06 October 2015 09:28:41 IST

Rate cut may not rev up the property market

But sentiment got a substantial boost, says Knight Frank India’s chief economist

The 50 basis point repo rate cut by the RBI has brought cheer to real estate players. The sector, especially the residential property market, has been passing through tough times. Would this new round of interest rate reduction help catalyse the much-awaited turnaround? Samantak Das, Chief Economist and National Director at Knight Frank India, shares his views on the impact of the rate cut on the property market.

Do you think the residential realty sector will turn around with the recent rate reduction?

The rate reduction is like Diwali before Dussera for the realty sector. The rate cut is substantial as a sentiment booster. In my view it should help build traction in the residential property market. We have been witnessing a negative sales trend in major metros. Sales halved in the first half of 2015, compared to a year ago, in the National Capital Region (NCR). There has been over 30 per cent sales drop in Mumbai. Even Bengaluru, which seemed immune to the slowdown, is seeing softness. So, the rate cut would certainly help. That said, it will take time and I don’t see any improvements in the next three months. In fact, the year may turn out to be worse than 2014. But after three-six months, we can expect things to turn around.

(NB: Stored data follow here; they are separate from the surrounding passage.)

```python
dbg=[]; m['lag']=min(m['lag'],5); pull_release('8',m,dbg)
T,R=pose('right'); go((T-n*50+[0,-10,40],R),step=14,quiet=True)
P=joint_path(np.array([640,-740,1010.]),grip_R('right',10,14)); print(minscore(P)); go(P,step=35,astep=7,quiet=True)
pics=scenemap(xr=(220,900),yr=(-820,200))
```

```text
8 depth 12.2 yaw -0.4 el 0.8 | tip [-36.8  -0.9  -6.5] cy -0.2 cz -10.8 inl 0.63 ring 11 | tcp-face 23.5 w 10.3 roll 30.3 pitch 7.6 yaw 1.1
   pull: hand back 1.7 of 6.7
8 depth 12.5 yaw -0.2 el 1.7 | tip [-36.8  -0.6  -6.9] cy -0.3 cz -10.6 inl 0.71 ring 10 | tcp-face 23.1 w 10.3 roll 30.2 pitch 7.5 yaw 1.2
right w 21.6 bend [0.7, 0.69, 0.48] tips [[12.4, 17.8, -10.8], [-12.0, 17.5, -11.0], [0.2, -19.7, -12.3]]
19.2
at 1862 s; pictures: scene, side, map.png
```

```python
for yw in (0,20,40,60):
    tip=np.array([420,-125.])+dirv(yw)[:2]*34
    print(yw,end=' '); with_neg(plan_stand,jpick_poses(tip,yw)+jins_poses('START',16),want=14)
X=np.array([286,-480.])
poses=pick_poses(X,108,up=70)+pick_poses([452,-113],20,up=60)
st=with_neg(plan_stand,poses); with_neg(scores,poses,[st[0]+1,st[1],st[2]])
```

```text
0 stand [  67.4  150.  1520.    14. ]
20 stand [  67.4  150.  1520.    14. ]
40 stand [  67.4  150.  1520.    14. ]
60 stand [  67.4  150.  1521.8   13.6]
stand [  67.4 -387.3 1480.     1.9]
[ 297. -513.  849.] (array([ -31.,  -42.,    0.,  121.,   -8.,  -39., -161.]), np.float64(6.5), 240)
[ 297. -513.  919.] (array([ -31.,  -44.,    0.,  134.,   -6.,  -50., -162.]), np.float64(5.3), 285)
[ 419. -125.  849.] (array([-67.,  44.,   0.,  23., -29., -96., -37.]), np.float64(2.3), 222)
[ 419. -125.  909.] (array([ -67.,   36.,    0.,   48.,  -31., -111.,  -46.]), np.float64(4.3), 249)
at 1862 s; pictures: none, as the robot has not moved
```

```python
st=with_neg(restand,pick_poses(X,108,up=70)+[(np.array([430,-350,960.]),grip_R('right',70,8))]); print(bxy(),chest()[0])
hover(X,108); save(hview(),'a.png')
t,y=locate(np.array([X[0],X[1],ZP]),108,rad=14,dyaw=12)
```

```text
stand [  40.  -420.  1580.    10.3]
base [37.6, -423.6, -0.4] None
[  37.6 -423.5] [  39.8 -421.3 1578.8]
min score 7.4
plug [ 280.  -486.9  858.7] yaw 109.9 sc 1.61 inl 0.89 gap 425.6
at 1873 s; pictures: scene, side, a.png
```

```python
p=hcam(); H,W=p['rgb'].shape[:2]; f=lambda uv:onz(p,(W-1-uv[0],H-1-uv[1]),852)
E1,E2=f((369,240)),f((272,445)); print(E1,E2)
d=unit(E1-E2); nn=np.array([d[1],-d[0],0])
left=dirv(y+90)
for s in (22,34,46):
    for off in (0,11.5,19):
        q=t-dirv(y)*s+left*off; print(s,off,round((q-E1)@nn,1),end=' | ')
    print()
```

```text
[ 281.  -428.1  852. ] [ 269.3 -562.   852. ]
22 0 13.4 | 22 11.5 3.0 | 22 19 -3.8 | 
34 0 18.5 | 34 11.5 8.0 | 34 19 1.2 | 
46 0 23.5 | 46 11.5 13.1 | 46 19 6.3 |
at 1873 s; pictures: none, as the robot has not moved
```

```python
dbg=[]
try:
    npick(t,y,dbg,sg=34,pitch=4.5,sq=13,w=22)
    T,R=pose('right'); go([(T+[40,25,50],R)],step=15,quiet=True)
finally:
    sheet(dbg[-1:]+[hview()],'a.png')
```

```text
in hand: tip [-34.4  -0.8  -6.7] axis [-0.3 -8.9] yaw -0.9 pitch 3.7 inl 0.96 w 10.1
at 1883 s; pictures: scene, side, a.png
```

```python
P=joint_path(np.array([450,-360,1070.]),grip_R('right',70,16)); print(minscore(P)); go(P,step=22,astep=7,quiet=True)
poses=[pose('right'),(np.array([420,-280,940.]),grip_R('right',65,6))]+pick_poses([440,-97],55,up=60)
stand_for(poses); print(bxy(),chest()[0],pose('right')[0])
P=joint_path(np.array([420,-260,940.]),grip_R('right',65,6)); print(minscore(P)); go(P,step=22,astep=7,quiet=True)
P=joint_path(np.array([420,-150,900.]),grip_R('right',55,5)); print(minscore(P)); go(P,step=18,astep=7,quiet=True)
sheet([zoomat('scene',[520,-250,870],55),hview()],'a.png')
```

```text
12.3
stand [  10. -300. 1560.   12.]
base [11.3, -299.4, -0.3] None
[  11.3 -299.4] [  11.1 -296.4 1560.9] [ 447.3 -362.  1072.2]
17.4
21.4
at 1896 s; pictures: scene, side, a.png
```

From past data, what is the co-relation between interest rate and realty sector growth?

There are many distortions in the property market and it is not easy to spot theoretical demand-supply trends. There is also a lag of one to three quarters between lowering the interest rate and sales growth.

Growth depends on the consumer’s confidence in (overall) economic growth and their confidence that the developer will complete the project. Delays in handing over homes have been very rampant and buyers are frustrated. They have no recourse even if the project sees inordinate delays of over two years. These issues weigh on buyer demand, even if interest rates are benign. Developers are aware of these issues and they are focussing on handing over properties in time.

What are the other factors holding back a revival?

The rate cut may not lead to material improvement if developers, financial institutions and buyers do not act. For one, banks must aggressively transmit the rate cut to home buyers. There has been a reduction of 75 basis points since January 2015. But banks have only passed on about 30 basis points. Passing on the savings to consumers, over time, should help push up demand.

Developers have to find ways to rationalise sale prices as housing affordability is very low. The ratio of median house price to average annual income in major cities, such as NCR and Mumbai is over 10 times, much higher than our estimate of 4-4.5 times being affordable.

The ratio is slightly better in Chennai and Bengaluru, at 6-6.5 times, but it is still not affordable. There may be limitations for developers to reduce prices in projects that are already launched, but new launches must be priced competitively.

Also, making the ticket size small, by reducing the unit size without compromising liveability, is another way to help bring houses within a buyer’s purchasing range. We are seeing these trends in the last two months, but this needs to continue.

Home buyers are feeling the comfort in the economy. There is also government focus on infrastructure projects. The office market is picking up, implying strength in business. Buyers expect interest rates will continue to ease. They, however, need to regain their faith in the developer’s on-time delivery capability. There must be accountability by the authorities as well, if delays are due to slow approvals.

Are there any other policy measures that are required to boost the sector?

There is certainly a perception issue about the sector in the eyes of consumers and investors. Having a regulator for the sector will aid growth. For example, TRAI brought a lot of price rationalisation to the telecom sector. The financial sector saw fantastic evolution with SEBI and IRDA watching over.

'The Black Money Act will also help bring disciple in the economy and in the sector. Higher transparency will make it easy for developers to take lower-cost loans from banks and pass on the benefits.

As an asset class, what sort of returns can one expect from real estate?

Property investors cannot expect their investments doubling in two-three years, as was seen prior to 2008.

The push for better connectivity to business districts from peripheral locations and steps to create business centres outside city centres means a shift in the real estate market.

We can expect competitive returns, comparable or beating other asset classes, but cannot hope for speculative gains.